IMPORTANT: some of the results are written directly to the template_list.csv and thus this file should be closed during the analysis otherwise the “Permission denied” error can occur on some systems.
from cryocat import pana
# Setup the paths
parent_folder_path = './'
angle_list_path = './'
template_list = './template_list.csv'
wedge_path = './' # not directly used in this tutorial but has to be set
# Set indices
indices = [0, 1]
# Run peak analysis
# Creates _scores.em, _angles.em, _dist_all.em, _dist_normals.em, _dist_inplane.em, and .csv file with basic
# stats - the mask overlap is for the soft mask used in TM
pana.run_analysis(template_list, indices, angle_list_path, wedge_path, parent_folder_path)
# Analysis of distance maps
# Analysis of distance maps - it will get the area around the scores peak and label it, counts voxels, solidity and
# bounding boxes for all three distance maps
# Creates labeled dist maps: _dist_all_label.em, _dist_normals_label.em, _dist_inplane_label.em,
# _dist_all_label_open.em, _dist_normals_label_open.em, _dist_inplane_label_open.em
pana.compute_dist_maps_voxels(template_list, indices, parent_folder_path)
# Mask statistics
# Compute basic statistics on tight masks
pana.get_mask_stats(template_list, indices, parent_folder_path)

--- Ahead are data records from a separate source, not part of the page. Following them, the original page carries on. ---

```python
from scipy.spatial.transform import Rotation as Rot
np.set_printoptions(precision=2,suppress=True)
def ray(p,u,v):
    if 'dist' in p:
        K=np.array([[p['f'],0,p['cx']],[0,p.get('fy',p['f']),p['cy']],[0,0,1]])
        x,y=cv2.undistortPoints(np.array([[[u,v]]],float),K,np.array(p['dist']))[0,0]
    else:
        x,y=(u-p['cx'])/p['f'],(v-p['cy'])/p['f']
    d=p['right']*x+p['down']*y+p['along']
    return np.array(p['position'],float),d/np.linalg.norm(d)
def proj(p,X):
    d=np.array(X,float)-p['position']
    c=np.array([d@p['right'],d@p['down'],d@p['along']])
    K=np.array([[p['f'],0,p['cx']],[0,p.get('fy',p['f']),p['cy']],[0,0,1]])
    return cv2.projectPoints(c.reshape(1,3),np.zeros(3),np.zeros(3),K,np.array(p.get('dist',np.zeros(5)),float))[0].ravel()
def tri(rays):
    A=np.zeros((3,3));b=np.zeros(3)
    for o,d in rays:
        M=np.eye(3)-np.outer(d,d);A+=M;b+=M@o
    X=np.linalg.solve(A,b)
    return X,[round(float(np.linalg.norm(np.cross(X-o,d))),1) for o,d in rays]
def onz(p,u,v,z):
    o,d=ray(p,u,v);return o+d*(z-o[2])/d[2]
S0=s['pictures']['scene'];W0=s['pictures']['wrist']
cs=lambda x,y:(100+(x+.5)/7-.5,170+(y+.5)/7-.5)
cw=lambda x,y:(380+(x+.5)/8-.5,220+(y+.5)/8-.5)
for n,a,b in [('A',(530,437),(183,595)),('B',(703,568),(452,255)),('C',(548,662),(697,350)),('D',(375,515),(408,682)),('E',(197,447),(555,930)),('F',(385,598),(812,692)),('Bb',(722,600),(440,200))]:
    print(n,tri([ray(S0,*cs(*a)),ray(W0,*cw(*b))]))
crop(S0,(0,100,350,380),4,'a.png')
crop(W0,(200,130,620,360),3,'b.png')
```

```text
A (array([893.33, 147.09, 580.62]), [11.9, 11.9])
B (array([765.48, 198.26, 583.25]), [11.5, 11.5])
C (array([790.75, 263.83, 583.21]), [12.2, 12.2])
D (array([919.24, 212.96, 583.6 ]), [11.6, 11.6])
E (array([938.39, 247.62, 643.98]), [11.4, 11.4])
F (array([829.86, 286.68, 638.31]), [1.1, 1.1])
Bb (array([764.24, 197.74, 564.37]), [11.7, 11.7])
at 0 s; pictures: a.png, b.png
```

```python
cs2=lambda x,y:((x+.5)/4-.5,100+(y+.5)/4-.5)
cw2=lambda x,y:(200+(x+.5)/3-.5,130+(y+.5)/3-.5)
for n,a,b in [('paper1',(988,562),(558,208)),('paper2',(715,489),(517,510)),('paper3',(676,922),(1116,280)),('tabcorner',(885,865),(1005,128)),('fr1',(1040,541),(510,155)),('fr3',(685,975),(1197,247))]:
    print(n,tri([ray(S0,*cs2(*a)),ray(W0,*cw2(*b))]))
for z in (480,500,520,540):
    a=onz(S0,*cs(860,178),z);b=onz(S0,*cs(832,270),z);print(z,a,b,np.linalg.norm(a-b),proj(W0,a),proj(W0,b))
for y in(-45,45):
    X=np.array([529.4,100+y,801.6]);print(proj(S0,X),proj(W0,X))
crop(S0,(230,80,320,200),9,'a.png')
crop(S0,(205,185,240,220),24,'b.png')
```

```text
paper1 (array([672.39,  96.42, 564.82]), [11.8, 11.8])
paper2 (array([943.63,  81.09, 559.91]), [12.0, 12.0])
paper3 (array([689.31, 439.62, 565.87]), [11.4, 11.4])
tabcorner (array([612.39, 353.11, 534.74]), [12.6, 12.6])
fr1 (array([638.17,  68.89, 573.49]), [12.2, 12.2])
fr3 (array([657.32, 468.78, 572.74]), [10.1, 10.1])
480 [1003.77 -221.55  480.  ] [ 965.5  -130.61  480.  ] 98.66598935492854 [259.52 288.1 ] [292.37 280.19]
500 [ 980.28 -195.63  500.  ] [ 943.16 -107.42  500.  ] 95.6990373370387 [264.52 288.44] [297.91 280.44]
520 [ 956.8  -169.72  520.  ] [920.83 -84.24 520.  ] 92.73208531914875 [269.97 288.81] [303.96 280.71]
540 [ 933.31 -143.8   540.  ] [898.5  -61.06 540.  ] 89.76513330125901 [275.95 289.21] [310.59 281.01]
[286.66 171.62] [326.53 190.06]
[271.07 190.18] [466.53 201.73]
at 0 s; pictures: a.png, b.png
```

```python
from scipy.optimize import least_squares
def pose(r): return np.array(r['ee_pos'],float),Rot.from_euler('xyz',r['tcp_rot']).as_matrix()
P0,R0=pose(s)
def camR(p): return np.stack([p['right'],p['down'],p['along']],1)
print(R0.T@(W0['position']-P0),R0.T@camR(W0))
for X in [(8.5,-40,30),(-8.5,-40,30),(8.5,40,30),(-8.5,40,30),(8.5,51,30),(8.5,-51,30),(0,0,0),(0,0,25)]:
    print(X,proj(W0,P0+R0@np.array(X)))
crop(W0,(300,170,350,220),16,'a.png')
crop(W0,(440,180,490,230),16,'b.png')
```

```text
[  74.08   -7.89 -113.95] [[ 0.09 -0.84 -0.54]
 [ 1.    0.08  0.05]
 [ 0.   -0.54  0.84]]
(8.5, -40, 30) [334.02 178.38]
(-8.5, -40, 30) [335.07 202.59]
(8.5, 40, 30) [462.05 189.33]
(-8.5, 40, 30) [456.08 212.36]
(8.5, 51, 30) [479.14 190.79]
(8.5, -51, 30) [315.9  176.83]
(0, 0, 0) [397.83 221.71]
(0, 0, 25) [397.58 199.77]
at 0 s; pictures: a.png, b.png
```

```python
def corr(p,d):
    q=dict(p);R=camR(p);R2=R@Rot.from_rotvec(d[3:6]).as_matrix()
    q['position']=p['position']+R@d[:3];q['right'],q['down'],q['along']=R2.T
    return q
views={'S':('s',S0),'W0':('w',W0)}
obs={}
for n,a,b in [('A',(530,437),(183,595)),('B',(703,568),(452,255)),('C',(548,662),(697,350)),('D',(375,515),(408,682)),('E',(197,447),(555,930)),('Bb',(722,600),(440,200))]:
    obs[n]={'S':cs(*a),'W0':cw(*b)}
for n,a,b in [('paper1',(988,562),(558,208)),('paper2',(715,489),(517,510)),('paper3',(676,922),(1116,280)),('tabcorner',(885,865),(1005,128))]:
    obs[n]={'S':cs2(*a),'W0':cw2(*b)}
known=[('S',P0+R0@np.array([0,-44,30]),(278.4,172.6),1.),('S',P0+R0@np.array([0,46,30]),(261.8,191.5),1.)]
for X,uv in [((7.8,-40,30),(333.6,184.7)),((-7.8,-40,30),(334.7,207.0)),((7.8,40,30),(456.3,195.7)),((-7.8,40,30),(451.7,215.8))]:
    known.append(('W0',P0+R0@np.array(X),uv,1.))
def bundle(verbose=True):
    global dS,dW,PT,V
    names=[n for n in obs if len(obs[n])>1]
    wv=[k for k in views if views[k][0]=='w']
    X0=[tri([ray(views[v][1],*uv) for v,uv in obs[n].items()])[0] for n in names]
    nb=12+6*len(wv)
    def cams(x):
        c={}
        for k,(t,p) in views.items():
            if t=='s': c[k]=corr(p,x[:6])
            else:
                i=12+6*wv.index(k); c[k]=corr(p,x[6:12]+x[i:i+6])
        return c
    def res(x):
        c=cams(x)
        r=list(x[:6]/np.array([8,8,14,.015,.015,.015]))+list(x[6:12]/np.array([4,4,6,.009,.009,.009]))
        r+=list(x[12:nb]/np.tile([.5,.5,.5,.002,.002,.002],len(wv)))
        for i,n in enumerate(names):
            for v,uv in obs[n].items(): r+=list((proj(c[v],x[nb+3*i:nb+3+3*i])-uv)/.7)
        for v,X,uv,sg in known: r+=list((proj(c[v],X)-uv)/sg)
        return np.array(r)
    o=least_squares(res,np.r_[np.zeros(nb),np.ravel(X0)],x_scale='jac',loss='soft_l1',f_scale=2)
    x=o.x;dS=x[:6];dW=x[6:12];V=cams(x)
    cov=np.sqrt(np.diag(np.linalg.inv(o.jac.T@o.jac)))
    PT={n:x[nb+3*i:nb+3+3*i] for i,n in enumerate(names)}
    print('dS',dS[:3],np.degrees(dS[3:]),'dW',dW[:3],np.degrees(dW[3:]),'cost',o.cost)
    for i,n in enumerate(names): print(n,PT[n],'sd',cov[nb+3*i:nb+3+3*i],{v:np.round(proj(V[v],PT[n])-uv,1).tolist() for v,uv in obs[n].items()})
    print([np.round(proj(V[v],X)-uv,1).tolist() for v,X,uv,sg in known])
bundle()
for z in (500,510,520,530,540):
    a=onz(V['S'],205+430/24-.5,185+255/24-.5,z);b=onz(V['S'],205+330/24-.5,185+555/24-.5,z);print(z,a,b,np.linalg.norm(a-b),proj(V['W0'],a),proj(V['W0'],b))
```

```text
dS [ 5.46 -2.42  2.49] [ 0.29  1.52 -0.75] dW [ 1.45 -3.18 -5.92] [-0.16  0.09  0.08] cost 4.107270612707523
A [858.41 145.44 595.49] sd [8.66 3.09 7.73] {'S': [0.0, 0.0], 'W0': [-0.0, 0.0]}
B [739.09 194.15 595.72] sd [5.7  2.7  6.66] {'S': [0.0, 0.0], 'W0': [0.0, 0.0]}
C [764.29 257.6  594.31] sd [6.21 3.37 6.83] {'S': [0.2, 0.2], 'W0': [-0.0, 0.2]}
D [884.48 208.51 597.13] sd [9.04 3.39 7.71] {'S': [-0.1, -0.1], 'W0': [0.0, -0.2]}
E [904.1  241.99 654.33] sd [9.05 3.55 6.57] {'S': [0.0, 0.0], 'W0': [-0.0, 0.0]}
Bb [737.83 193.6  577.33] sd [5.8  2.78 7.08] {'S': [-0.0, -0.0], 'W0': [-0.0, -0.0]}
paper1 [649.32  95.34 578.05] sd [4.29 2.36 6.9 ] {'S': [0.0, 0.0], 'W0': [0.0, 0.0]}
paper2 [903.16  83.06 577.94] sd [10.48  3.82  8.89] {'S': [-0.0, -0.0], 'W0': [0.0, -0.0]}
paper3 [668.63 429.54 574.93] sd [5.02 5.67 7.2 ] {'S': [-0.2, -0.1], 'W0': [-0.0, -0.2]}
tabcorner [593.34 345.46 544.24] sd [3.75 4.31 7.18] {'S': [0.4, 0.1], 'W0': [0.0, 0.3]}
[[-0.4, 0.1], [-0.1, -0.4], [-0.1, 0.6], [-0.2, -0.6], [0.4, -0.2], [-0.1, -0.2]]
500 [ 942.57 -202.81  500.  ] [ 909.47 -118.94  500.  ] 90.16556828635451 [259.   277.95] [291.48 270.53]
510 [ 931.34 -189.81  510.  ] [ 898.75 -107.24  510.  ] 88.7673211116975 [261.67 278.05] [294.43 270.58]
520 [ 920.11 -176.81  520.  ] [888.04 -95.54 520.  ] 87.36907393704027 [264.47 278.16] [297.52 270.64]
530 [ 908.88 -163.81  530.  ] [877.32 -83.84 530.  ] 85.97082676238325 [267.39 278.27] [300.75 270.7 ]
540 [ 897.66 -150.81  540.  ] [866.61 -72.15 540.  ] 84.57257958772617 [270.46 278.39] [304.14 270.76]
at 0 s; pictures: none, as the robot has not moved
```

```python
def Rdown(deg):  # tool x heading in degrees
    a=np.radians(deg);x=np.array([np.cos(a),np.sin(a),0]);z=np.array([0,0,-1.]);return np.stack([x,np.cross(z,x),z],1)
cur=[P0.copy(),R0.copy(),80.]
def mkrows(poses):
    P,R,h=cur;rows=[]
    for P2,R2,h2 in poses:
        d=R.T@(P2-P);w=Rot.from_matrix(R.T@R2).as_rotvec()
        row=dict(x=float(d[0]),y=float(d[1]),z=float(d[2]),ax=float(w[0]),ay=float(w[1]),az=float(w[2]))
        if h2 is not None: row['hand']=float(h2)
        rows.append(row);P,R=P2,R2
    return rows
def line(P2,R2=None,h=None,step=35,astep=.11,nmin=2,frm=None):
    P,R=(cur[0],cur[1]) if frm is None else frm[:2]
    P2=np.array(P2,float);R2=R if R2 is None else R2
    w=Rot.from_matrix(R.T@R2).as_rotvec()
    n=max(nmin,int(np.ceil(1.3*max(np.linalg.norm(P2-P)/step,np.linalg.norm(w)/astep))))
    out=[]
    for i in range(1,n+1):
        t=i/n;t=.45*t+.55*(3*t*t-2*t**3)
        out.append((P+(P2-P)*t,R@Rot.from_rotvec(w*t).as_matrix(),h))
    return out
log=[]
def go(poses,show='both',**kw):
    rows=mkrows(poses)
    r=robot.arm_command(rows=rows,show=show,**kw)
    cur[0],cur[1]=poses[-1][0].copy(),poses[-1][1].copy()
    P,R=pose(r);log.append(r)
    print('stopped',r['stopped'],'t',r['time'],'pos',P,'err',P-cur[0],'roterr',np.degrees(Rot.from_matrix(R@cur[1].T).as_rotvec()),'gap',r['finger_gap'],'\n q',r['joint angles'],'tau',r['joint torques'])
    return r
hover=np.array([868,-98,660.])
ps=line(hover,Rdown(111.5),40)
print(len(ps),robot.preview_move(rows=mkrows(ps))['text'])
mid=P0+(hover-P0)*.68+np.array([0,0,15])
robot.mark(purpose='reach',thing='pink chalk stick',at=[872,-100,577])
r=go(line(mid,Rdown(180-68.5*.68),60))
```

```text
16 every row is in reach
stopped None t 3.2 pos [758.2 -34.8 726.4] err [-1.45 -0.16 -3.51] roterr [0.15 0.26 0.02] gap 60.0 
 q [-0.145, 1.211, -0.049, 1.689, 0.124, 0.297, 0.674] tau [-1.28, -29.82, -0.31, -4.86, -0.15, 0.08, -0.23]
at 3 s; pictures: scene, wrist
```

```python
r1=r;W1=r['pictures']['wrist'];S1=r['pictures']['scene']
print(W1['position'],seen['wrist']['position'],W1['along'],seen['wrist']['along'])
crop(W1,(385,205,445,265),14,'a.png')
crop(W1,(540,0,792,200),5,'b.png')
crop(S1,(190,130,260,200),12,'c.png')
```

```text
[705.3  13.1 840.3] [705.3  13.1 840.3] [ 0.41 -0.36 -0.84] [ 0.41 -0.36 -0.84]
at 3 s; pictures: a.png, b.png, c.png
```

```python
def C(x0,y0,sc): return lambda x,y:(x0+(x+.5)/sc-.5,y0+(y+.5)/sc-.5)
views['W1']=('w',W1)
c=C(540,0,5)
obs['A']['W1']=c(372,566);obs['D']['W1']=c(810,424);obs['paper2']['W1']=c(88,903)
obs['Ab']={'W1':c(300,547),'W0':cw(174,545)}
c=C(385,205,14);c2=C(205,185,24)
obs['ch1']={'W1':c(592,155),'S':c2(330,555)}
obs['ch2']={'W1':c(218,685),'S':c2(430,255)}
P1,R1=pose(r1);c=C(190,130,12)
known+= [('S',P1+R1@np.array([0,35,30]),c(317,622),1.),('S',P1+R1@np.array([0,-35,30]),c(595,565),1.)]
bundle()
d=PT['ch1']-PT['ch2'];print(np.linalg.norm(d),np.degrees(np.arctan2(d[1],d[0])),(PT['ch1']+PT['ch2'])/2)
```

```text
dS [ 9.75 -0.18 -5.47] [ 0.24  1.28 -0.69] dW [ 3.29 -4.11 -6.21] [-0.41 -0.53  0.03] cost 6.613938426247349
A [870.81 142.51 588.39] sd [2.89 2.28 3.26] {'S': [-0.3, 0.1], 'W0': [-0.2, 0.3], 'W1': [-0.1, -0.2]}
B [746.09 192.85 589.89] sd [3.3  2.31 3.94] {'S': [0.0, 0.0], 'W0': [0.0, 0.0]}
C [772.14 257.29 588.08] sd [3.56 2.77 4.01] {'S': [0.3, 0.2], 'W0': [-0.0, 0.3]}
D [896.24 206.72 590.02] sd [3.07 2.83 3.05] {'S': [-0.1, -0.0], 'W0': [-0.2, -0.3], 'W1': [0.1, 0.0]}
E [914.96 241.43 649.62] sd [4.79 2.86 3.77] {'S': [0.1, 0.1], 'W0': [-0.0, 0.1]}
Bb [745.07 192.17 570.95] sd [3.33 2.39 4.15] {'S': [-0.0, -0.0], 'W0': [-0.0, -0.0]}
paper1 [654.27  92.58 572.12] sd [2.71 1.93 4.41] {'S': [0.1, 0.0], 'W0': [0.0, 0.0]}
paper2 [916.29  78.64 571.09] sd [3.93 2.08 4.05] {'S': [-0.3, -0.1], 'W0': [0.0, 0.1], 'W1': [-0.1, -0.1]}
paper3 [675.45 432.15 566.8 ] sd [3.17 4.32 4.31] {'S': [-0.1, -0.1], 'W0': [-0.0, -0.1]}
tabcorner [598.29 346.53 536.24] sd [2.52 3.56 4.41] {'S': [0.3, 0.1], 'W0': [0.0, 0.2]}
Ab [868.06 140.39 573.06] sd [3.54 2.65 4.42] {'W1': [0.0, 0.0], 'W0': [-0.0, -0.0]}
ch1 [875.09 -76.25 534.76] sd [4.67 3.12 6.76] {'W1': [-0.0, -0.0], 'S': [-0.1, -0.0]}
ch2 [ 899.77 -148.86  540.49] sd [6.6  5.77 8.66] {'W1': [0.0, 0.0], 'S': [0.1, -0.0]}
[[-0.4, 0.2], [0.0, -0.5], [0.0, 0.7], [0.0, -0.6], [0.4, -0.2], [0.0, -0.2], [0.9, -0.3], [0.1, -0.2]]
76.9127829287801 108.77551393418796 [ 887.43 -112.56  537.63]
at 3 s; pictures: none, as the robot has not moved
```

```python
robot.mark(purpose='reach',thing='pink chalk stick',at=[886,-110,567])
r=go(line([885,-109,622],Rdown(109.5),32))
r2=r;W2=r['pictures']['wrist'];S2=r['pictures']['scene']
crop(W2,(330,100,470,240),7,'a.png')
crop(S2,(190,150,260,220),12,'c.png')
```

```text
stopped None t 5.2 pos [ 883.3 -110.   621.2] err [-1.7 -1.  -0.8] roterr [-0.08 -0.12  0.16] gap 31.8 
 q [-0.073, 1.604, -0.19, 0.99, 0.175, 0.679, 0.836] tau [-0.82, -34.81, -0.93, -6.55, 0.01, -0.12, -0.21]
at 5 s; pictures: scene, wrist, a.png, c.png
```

# Peak line profiles and statistics
# Creates id_5_peak_line_profiles.csv file with peak profiles in x,y,z
pana.compute_center_peak_stats_and_profiles(template_list, indices, parent_folder_path)
# Tight mask overlap
pana.check_existing_tight_mask_values(template_list, indices, parent_folder_path, angle_list_path)
# Angular histograms
# Creates histogram of scores values and peak value dependency on different angles
# Creates outputs in _gradual_angles_analysis.csv and '_gradual_angles_histograms.csv files in the output folders
pana.run_angle_analysis(template_list, indices, wedge_path, parent_folder_path, write_output = True)
# Summary PDF
# Create pdf summary - fully based on the csv file
# Creates _summary.pdf
pana.create_summary_pdf(template_list, indices, parent_folder_path)
Open the summary pdf files in id_0_results and id_1_results to get some statistics on the peak analysis with 10 and 5 degrees angular increment. The most differences can be seen in the cone distance map (the second to last row) - the 10 degrees results in 180.0 degrees rotation around the peak suggesting that this angular increment is too big. For that reason one should proceed with angles_5_c13.txt for template matching.